E então, tossindo ruidosamente, franzia as sobrancelhas.

Pela noite, veio a policia. Recebeu-os sem admiração nem temor. Entraram pela casa dentro fazendo muita bulha, com ares satisfeitos. O official de pelle amarellada disse, mostrando os dentes:

—Então como vae isso? É esta a terceira vez que nos encontramos, an?

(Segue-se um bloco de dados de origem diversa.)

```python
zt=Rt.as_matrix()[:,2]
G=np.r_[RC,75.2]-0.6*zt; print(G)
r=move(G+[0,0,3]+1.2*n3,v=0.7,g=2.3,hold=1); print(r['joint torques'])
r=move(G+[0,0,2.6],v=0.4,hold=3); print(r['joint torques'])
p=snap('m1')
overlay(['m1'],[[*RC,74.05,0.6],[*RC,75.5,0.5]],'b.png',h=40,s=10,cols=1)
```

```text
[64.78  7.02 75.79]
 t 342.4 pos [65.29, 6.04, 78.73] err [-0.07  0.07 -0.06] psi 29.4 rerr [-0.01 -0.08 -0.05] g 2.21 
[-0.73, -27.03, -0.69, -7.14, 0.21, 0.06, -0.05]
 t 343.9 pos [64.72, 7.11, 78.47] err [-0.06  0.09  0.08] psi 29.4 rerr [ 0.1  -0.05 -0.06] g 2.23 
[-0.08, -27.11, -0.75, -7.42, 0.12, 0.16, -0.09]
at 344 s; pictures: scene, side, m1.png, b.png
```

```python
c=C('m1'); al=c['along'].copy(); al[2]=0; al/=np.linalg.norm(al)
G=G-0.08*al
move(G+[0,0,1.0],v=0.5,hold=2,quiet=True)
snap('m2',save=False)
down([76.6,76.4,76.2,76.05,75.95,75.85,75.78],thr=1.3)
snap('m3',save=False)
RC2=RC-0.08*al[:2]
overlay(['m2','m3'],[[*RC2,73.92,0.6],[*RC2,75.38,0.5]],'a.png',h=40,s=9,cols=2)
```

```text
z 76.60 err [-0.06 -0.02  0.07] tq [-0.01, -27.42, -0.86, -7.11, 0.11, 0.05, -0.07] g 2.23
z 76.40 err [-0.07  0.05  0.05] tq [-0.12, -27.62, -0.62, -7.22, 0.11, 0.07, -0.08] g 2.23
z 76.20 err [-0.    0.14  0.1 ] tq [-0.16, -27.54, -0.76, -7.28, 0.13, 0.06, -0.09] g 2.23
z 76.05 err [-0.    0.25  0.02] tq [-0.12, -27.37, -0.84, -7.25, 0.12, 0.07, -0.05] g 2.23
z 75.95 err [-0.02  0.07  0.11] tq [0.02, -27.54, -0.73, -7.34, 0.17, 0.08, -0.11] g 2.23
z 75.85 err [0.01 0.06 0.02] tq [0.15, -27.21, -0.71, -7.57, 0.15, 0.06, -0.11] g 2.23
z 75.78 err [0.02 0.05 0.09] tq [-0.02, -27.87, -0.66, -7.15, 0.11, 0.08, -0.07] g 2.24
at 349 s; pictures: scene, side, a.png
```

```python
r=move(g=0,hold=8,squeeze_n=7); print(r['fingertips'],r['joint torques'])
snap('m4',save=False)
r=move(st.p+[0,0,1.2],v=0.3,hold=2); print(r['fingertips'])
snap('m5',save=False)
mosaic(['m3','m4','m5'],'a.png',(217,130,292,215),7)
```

Ella ficou-se em silencio e passou a lingua pelos beiços para humedecel-os. Entrou então o official a falar muito, em tom de pessoa fina. E Pélagué percebia que elle falava pela satisfação de se ouvir a si proprio. Mas as palavras nem lhe chegavam aos ouvidos nem a impressionavam. No entretanto, quando o official lhe disse:

—Tu propria tens culpas, porque não soubeste inspirar a teu filho o respeito a Deus e ao Imperador...

Respondeu sem o fitar:

—Os nossos filhos é que são os nossos juizes... Elles hão de condemnar-nos, e com toda a razão, visto que os deixámos seguir tal caminho...

—O quê? gritou o official, fala mais alto!